Recently released State of Illinois public school report card figures show PPS with a 2021 chronic truancy rate of 54.6% and chronic absenteeism at 43.4%. Adkins-Dutro said that poses a problem as the district adheres to grade-level social promotion before high school.

“The district will say retention doesn't work, and we'll say, ‘You're right, retention doesn't work, but social promotion doesn't work either,” said Adkins-Dutro. “So when you're talking about absenteeism, it gets exacerbated when students are moved on and they haven't gotten, say, the fifth-grade skills they need in order to be successful in sixth grade.”

He said better alternative schooling options would help address the issue.

“The current superintendent has decimated the alternative schooling we did have,” Adkins-Dutro claimed. “Woodruff had, I believe, three or four different programs there that — poof — are gone. They have hired an outside entity to take on 50 elementary school students who are not being successful in the traditional setting.

“But we need real alternative schools with high-quality master teachers at all levels, and we need summer school. In addition to that, ironically, the district has gone in the opposite direction and they've gotten rid of almost all of that.”
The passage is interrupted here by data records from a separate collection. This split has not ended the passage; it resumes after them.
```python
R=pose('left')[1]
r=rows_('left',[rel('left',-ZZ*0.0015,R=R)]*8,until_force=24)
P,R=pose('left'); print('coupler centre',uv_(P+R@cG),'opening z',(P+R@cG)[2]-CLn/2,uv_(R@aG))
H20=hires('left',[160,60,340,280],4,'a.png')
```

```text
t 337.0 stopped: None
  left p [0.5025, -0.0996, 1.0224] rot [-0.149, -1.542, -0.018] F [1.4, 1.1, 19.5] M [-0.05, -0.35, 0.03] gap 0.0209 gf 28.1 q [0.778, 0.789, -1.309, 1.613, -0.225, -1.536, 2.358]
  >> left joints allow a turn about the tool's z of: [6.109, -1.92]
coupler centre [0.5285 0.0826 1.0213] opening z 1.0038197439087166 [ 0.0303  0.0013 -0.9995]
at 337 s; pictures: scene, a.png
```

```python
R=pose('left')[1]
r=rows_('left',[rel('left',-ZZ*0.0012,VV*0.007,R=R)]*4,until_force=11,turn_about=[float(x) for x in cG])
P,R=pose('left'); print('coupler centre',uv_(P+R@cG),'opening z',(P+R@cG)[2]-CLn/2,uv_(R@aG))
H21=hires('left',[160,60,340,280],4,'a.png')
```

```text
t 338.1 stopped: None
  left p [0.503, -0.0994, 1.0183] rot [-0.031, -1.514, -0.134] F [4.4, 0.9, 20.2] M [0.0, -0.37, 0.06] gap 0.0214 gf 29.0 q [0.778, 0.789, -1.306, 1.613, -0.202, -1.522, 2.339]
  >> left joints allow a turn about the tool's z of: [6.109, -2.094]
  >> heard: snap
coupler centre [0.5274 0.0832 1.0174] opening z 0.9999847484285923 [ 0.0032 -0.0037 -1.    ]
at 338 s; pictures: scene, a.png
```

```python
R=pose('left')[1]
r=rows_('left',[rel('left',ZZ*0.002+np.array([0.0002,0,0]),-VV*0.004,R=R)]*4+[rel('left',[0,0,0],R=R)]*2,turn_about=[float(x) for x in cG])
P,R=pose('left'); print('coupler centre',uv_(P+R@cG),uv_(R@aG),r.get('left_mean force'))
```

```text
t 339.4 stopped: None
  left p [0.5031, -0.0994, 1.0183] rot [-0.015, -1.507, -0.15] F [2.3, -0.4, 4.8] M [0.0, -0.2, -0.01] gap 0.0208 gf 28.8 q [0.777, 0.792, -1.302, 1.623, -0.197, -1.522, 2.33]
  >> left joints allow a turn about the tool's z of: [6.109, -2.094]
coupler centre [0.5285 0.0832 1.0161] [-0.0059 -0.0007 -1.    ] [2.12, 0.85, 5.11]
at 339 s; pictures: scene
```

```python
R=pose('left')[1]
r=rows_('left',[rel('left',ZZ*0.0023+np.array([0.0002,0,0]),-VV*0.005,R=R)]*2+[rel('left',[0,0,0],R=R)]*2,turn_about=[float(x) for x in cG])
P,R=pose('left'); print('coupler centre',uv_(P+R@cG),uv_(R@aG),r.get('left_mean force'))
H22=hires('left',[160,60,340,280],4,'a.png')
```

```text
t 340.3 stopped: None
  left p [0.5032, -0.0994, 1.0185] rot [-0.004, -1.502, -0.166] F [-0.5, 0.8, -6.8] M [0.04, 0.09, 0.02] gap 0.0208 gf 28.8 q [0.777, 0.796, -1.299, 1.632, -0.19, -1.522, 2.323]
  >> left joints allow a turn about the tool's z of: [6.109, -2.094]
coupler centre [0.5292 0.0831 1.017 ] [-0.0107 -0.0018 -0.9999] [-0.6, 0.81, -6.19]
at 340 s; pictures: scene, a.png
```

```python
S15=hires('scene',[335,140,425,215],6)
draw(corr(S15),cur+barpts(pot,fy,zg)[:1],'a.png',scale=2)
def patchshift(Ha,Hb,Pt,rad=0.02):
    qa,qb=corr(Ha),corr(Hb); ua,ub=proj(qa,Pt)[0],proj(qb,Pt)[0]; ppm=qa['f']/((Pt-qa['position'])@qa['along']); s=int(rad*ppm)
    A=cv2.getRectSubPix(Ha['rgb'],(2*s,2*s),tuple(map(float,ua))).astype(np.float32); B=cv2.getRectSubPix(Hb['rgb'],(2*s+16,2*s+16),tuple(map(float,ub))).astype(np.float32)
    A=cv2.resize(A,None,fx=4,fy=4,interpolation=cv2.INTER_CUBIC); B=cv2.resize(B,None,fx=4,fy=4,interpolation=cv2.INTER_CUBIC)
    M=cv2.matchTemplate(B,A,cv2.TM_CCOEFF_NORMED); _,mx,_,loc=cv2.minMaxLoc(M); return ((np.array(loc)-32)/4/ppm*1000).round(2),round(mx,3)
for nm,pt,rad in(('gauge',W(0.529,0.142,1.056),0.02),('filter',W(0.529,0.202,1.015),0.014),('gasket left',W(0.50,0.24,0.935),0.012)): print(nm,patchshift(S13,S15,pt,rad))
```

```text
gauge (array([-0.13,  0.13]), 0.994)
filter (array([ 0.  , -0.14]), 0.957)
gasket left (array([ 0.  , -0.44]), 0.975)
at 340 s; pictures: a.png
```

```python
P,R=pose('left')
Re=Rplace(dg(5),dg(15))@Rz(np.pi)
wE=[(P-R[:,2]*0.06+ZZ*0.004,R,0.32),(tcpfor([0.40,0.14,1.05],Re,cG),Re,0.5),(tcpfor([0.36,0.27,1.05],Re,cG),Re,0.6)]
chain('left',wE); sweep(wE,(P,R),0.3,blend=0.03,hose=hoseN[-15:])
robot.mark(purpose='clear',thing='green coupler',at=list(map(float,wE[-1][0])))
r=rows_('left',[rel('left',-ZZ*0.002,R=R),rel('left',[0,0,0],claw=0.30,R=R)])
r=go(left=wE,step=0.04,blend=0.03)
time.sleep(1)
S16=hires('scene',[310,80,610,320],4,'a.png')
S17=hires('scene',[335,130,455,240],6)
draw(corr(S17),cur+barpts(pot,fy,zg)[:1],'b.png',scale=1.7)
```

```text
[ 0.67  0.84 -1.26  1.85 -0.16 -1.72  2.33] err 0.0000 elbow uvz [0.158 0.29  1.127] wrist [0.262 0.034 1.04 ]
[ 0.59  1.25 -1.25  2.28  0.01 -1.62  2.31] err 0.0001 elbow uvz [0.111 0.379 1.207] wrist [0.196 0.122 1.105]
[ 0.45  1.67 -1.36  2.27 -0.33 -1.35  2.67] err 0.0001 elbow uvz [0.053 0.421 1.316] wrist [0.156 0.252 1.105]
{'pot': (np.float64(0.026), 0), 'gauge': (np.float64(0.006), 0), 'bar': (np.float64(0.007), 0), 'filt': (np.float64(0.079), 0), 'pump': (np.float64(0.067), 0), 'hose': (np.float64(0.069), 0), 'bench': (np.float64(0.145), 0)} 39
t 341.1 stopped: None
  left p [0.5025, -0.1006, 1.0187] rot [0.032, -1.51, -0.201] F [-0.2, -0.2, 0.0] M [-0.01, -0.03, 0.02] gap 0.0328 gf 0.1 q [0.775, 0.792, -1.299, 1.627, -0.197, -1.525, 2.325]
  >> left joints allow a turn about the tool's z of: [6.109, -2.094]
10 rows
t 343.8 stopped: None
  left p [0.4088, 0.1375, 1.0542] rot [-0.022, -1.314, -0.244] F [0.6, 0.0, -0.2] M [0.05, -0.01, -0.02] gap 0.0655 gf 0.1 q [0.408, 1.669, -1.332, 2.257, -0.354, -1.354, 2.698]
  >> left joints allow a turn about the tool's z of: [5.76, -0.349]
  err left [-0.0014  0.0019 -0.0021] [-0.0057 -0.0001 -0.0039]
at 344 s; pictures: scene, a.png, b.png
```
But Kherat said Adkins-Dutro’s allegation is not accurate.

“We have more alternative programming and resources than ever before for our students. Almost all of it has been implemented since I came on board in 2015,” said Kherat. “For example, the number of options for alternative programming— we had zero for primary (school). There were no alternative options for primary. Now we have four alternative options for students in primary buildings.

“We have seven alternative options for students in middle school age, and then there are 10 alternatives, including the union president works in one of those alternative buildings. So tell me, I can guarantee you that you will not find another school district in the state of Illinois where you have all of these alternative options — 21 alternative options for individuals who just need a different setting in a different environment.”

Adkins-Dutro said improving teacher morale would lead to students getting a better education. The contract bargaining session begins in March.